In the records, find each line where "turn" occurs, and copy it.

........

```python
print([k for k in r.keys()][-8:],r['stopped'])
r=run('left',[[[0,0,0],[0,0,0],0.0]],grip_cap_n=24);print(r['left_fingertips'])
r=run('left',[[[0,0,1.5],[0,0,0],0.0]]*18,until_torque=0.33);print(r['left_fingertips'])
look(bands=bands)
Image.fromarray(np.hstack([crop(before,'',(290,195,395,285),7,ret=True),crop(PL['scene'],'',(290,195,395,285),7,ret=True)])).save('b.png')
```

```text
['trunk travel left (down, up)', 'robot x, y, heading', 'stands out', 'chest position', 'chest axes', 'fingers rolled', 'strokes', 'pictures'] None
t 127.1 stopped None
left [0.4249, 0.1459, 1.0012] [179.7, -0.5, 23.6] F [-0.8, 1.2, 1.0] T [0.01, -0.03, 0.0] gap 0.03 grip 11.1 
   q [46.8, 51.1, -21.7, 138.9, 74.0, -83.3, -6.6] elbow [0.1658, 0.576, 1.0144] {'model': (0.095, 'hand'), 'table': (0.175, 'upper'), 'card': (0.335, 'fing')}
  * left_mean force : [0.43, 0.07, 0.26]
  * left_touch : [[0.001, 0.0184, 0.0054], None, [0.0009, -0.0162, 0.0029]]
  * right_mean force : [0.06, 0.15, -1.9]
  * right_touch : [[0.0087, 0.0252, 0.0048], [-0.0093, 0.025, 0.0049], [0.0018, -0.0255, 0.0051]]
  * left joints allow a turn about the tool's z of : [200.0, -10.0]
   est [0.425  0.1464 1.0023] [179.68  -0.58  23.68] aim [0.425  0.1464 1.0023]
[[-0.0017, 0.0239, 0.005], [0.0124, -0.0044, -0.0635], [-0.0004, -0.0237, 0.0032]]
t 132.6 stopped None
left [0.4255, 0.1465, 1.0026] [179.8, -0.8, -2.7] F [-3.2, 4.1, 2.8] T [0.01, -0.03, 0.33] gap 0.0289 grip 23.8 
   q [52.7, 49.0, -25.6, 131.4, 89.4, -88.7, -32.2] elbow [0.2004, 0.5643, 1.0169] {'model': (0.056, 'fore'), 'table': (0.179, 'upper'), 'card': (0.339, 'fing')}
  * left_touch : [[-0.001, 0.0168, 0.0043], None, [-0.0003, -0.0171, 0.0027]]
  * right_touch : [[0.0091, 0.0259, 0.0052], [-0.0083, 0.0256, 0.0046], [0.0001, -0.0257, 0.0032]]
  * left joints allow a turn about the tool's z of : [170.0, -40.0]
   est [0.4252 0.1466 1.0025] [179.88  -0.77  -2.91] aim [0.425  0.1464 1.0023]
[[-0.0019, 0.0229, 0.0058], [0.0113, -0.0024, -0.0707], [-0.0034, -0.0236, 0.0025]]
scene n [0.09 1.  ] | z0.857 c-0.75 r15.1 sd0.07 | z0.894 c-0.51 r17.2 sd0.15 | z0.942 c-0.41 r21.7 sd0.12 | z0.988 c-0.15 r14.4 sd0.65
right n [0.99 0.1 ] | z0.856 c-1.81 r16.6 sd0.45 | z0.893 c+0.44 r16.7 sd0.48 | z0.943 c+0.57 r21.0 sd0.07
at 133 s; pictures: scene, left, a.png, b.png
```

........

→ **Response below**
  * left joints allow a turn about the tool's z of : [200.0, -10.0]
  * left joints allow a turn about the tool's z of : [170.0, -40.0]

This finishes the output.